Convenor of the New Party National Committee
- In office January 1999 – March 2000
- Preceded by: Chen Kuei-miao Feng Ting-kuo (acting)
- Succeeded by: Hau Lung-pin

Personal details
- Born: 3 December 1948 (age 77) Hangzhou, Republic of China
- Party: Kuomintang (until 1993; since 2005) New Party (1993–2000) People First Party (2000–2005)
- Relations: Diane Lee (sister)
- Parent: Lee Huan (father)
- Education: National Chengchi University (LLB) New York University (PhD)

= Lee Ching-hua =

Taiwanese historian and politician

Lee Ching-hua (李慶華 (Lǐ Qìnghuá); born 3 December 1948) is a Taiwanese historian, lawyer, and politician.

==Early life and education==
Lee Ching-hua was born on 3 December 1948, the second child to Lee Huan and Pan Hsiang-ning. He has one older brother, Lee Ching-chung, and two younger sisters: Lee Ching-chu and Diane Lee.

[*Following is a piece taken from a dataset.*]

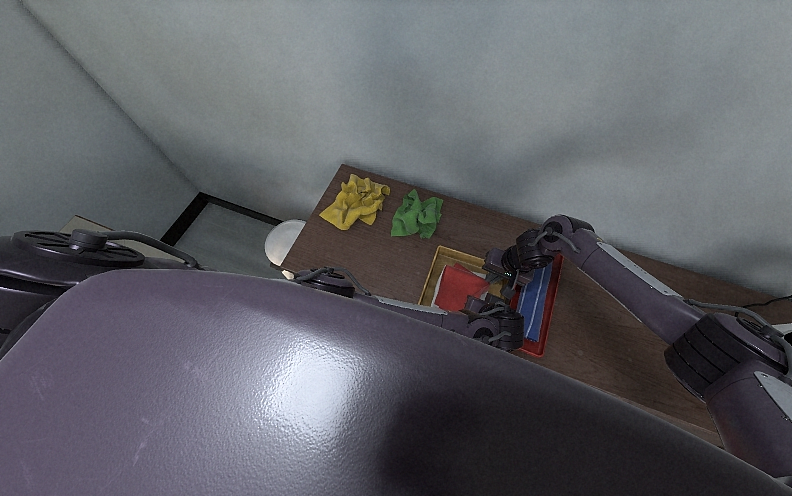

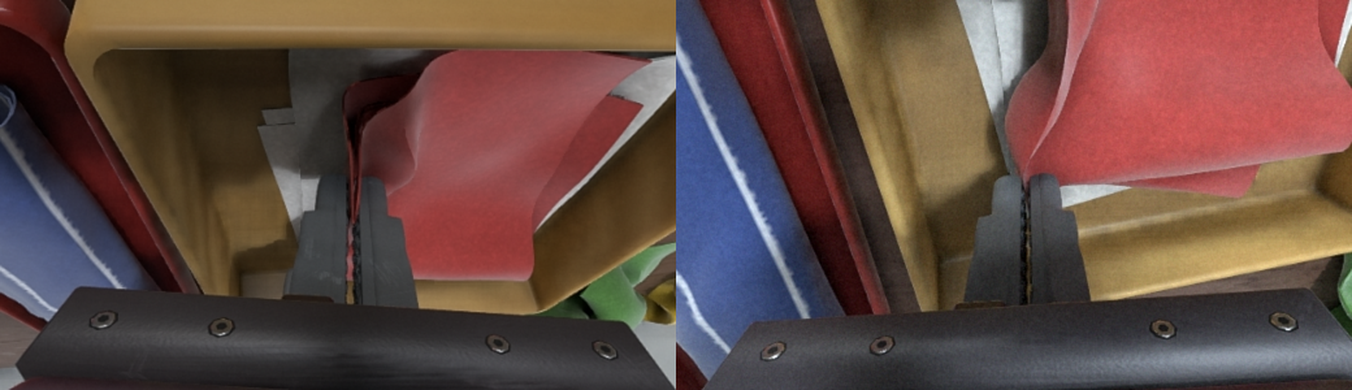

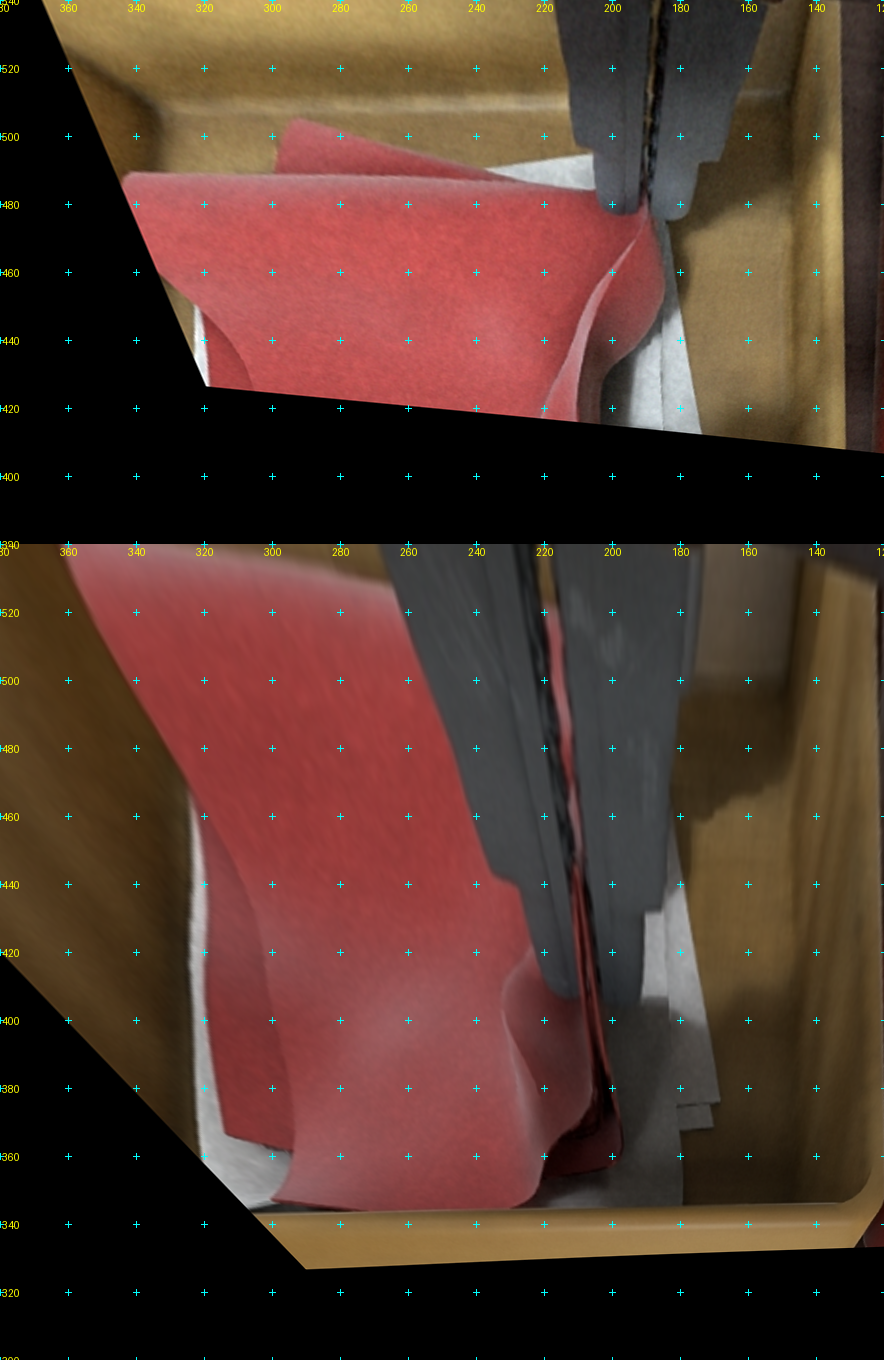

After high school, Lee graduated from National Chengchi University with a Bachelor of Laws (LL.B.). He then completed doctoral studies in the United States, earning his Ph.D. in history from New York University in 1984. His doctoral dissertation was titled, "Teng Hsiao-p'ing's political biography". After receiving his doctorate, Lee returned to Taiwan and became an associate professor at NCCU.

==Political career==
Lee was elected to the Legislative Yuan for the first time in 1992. He, Chen Kuei-miao, and others broke away from the Kuomintang to found the New Party the next year. He joined James Soong's People First Party in 2000 to support Soong's first presidential bid, but continued serving as the leader of the New Party's national election and development committee during the 2000 election. Lee left the PFP in May 2005 and rejoined the Kuomintang. Lee lost his legislative seat to Huang Kuo-chang of the New Power Party in 2016. The next year, Wu Den-yih named Lee a spokesman for Wu's KMT chairmanship bid.

==Controversy==
In September 2018, Lee was indicted on charges of corruption by the New Taipei City District Prosecutors’ Office, and accused of embezzling NT$5.23 million, an amount meant to pay for his legislative assistants' salaries.